Now if you're defending yourself, don't just assume you know more than you do, and certainly don't state which mediums weren't used unless you're prepared for a follow up. Every piece of information offered unprovoked just serves as a clue -- well if you offer up some information willingly, why not other information? Especially if it's so similar in nature... Such as pertaining to the method of conveyance... Just odd.
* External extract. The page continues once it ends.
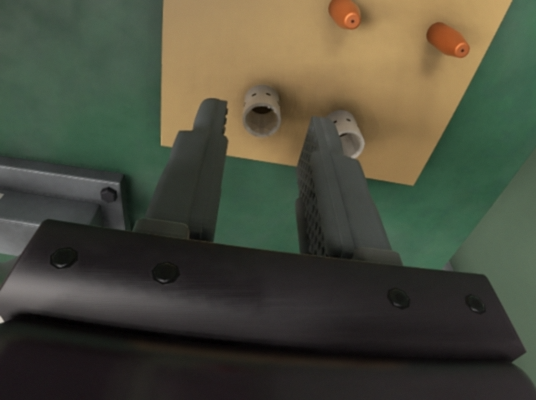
However, while being accused of telling a story that may have not been true, the person decided to out the third party as being a very young waifu enthusiast. To which I noted was concerning, but had nothing to do with the issue at hand. This is deflection and a distortion. He remained friends with the third party after witnessing questionable behavior, so why would he use this information to sway my opinion about the third party and make him seem less trustful? It wasn't a big deal when he witnessed whatever it was that he witnessed. But... He knows I heavily frown upon that type of degeneracy. Nevertheless, this doesn't change the fact that he lied to me and everyone else about something so small. Something that he does to everyone... Incessantly annoying actions that put people off. He does this to me, he does this to other people, and people do not want to engage with him because he is needy and clingy.
My biggest question is why would he think that I would buy in to his shenanigans when I'm already aware?
This is weird to me.
This is not something that one should do.
Being honest is better.
Being a good liar is more favorable.